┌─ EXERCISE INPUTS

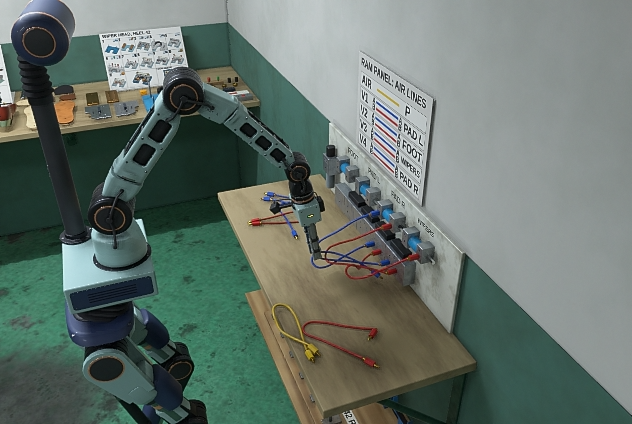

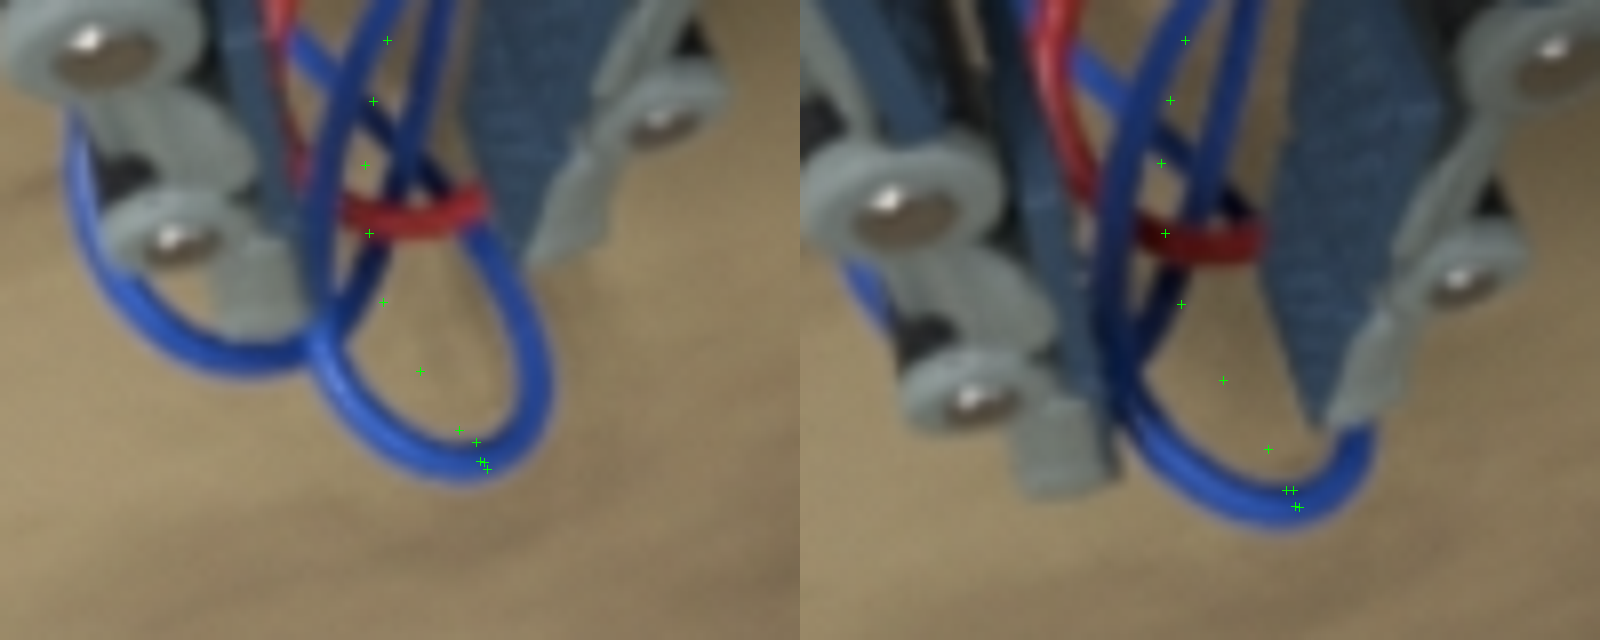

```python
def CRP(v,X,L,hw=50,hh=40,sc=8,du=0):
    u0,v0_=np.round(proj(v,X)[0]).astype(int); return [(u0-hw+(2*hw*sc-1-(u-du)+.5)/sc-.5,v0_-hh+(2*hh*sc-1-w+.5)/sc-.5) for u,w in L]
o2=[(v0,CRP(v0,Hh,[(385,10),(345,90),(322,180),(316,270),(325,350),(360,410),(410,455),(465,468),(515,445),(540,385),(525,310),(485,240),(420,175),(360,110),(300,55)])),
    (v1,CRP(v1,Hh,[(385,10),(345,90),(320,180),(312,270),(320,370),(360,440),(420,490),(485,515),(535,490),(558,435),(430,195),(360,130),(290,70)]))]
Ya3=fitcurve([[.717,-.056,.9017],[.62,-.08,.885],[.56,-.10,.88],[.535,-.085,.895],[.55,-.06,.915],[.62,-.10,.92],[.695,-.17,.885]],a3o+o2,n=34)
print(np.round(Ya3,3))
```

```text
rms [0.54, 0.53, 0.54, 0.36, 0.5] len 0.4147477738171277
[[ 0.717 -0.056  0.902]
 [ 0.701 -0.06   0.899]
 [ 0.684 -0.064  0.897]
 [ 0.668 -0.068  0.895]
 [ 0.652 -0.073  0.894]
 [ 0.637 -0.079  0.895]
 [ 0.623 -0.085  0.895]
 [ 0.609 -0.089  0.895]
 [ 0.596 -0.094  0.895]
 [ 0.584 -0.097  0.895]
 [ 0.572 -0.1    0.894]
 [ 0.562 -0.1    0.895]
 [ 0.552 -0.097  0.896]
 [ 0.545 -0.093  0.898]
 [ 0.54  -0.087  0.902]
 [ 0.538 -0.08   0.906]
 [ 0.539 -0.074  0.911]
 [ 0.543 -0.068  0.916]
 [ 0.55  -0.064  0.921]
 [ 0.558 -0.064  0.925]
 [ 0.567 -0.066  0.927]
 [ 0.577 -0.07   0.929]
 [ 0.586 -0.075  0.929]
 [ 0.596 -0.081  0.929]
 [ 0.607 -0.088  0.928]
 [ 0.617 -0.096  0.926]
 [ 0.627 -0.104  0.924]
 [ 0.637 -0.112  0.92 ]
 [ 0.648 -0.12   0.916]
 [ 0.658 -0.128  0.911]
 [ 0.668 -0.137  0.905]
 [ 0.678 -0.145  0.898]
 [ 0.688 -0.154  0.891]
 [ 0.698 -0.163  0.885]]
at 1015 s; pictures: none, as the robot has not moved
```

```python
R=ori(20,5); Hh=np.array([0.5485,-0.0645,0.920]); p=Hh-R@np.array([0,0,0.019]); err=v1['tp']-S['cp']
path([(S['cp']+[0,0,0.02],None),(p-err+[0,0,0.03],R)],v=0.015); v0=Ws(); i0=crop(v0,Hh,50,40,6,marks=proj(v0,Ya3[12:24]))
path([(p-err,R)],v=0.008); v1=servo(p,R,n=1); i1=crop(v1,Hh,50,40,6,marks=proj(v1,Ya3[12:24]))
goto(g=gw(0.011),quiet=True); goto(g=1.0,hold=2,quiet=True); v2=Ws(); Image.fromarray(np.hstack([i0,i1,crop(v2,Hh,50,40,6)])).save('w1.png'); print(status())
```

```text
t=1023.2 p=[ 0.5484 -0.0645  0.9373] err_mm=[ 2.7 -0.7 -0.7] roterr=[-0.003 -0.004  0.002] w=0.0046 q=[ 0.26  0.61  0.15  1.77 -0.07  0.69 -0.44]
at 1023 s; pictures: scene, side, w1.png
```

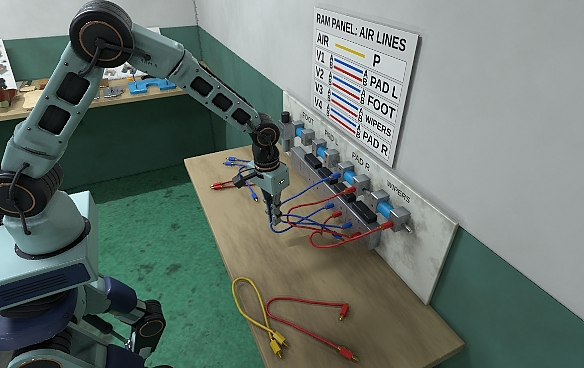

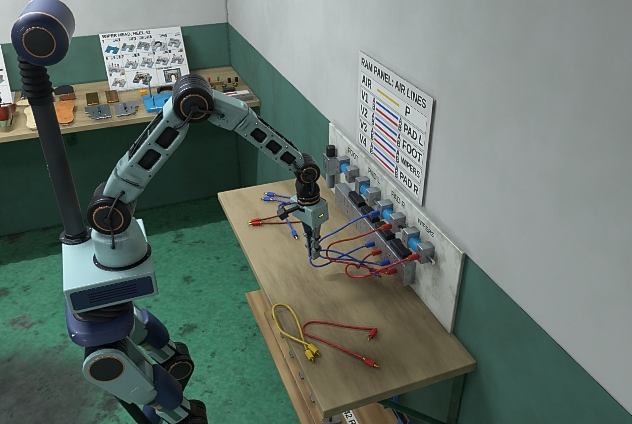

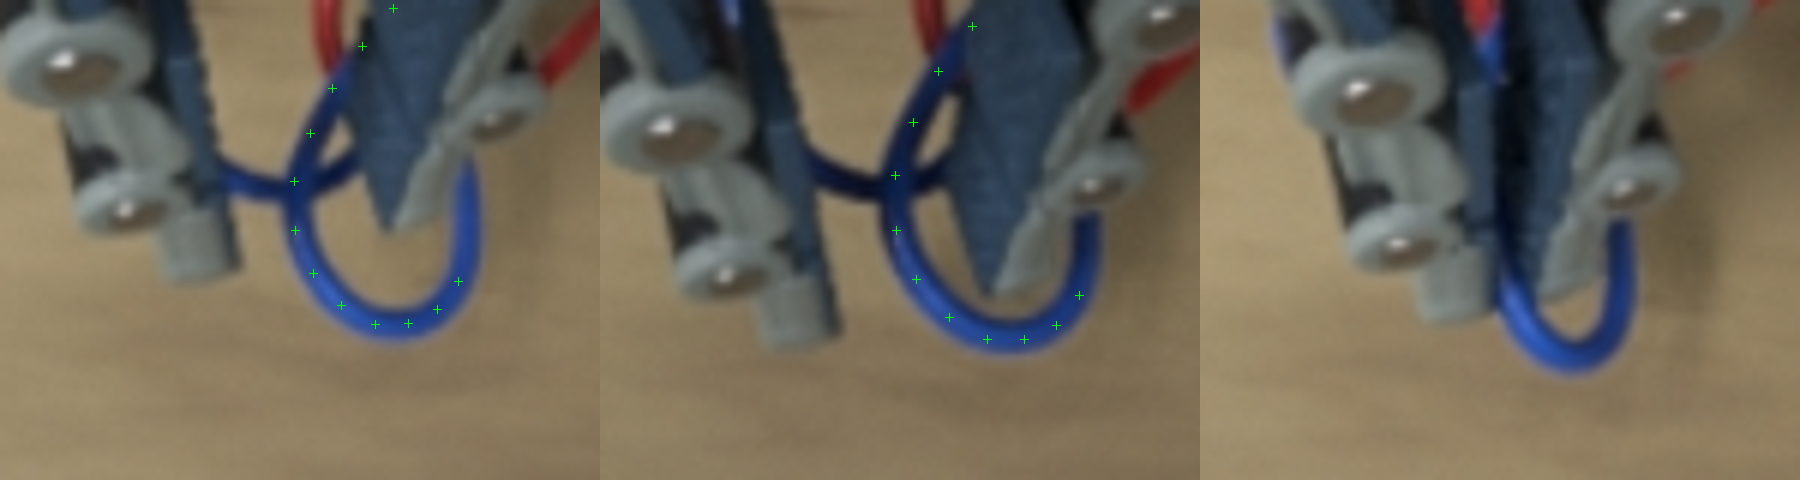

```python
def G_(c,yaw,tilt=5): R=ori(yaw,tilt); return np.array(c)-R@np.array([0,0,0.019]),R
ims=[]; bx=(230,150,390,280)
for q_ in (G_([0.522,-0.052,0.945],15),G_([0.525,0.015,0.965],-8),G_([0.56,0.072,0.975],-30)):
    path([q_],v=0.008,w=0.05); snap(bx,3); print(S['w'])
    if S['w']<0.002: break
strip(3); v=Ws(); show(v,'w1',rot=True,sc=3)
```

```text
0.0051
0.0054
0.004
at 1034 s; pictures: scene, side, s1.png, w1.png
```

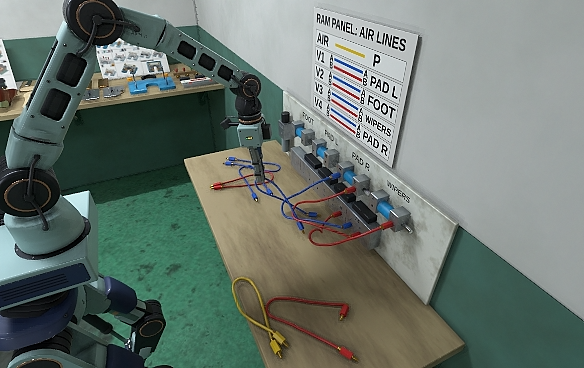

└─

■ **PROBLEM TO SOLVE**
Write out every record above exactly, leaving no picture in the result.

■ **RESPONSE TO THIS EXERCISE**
```python
def CRP(v,X,L,hw=50,hh=40,sc=8,du=0):
    u0,v0_=np.round(proj(v,X)[0]).astype(int); return [(u0-hw+(2*hw*sc-1-(u-du)+.5)/sc-.5,v0_-hh+(2*hh*sc-1-w+.5)/sc-.5) for u,w in L]
o2=[(v0,CRP(v0,Hh,[(385,10),(345,90),(322,180),(316,270),(325,350),(360,410),(410,455),(465,468),(515,445),(540,385),(525,310),(485,240),(420,175),(360,110),(300,55)])),
    (v1,CRP(v1,Hh,[(385,10),(345,90),(320,180),(312,270),(320,370),(360,440),(420,490),(485,515),(535,490),(558,435),(430,195),(360,130),(290,70)]))]
Ya3=fitcurve([[.717,-.056,.9017],[.62,-.08,.885],[.56,-.10,.88],[.535,-.085,.895],[.55,-.06,.915],[.62,-.10,.92],[.695,-.17,.885]],a3o+o2,n=34)
print(np.round(Ya3,3))
```

```text
rms [0.54, 0.53, 0.54, 0.36, 0.5] len 0.4147477738171277
[[ 0.717 -0.056  0.902]
 [ 0.701 -0.06   0.899]
 [ 0.684 -0.064  0.897]
 [ 0.668 -0.068  0.895]
 [ 0.652 -0.073  0.894]
 [ 0.637 -0.079  0.895]
 [ 0.623 -0.085  0.895]
 [ 0.609 -0.089  0.895]
 [ 0.596 -0.094  0.895]
 [ 0.584 -0.097  0.895]
 [ 0.572 -0.1    0.894]
 [ 0.562 -0.1    0.895]
 [ 0.552 -0.097  0.896]
 [ 0.545 -0.093  0.898]
 [ 0.54  -0.087  0.902]
 [ 0.538 -0.08   0.906]
 [ 0.539 -0.074  0.911]
 [ 0.543 -0.068  0.916]
 [ 0.55  -0.064  0.921]
 [ 0.558 -0.064  0.925]
 [ 0.567 -0.066  0.927]
 [ 0.577 -0.07   0.929]
 [ 0.586 -0.075  0.929]
 [ 0.596 -0.081  0.929]
 [ 0.607 -0.088  0.928]
 [ 0.617 -0.096  0.926]
 [ 0.627 -0.104  0.924]
 [ 0.637 -0.112  0.92 ]
 [ 0.648 -0.12   0.916]
 [ 0.658 -0.128  0.911]
 [ 0.668 -0.137  0.905]
 [ 0.678 -0.145  0.898]
 [ 0.688 -0.154  0.891]
 [ 0.698 -0.163  0.885]]
at 1015 s; pictures: none, as the robot has not moved
```

```python
R=ori(20,5); Hh=np.array([0.5485,-0.0645,0.920]); p=Hh-R@np.array([0,0,0.019]); err=v1['tp']-S['cp']
path([(S['cp']+[0,0,0.02],None),(p-err+[0,0,0.03],R)],v=0.015); v0=Ws(); i0=crop(v0,Hh,50,40,6,marks=proj(v0,Ya3[12:24]))
path([(p-err,R)],v=0.008); v1=servo(p,R,n=1); i1=crop(v1,Hh,50,40,6,marks=proj(v1,Ya3[12:24]))
goto(g=gw(0.011),quiet=True); goto(g=1.0,hold=2,quiet=True); v2=Ws(); Image.fromarray(np.hstack([i0,i1,crop(v2,Hh,50,40,6)])).save('w1.png'); print(status())
```

```text
t=1023.2 p=[ 0.5484 -0.0645  0.9373] err_mm=[ 2.7 -0.7 -0.7] roterr=[-0.003 -0.004  0.002] w=0.0046 q=[ 0.26  0.61  0.15  1.77 -0.07  0.69 -0.44]
at 1023 s; pictures: scene, side, w1.png
```




```python
def G_(c,yaw,tilt=5): R=ori(yaw,tilt); return np.array(c)-R@np.array([0,0,0.019]),R
ims=[]; bx=(230,150,390,280)
for q_ in (G_([0.522,-0.052,0.945],15),G_([0.525,0.015,0.965],-8),G_([0.56,0.072,0.975],-30)):
    path([q_],v=0.008,w=0.05); snap(bx,3); print(S['w'])
    if S['w']<0.002: break
strip(3); v=Ws(); show(v,'w1',rot=True,sc=3)
```

```text
0.0051
0.0054
0.004
at 1034 s; pictures: scene, side, s1.png, w1.png
```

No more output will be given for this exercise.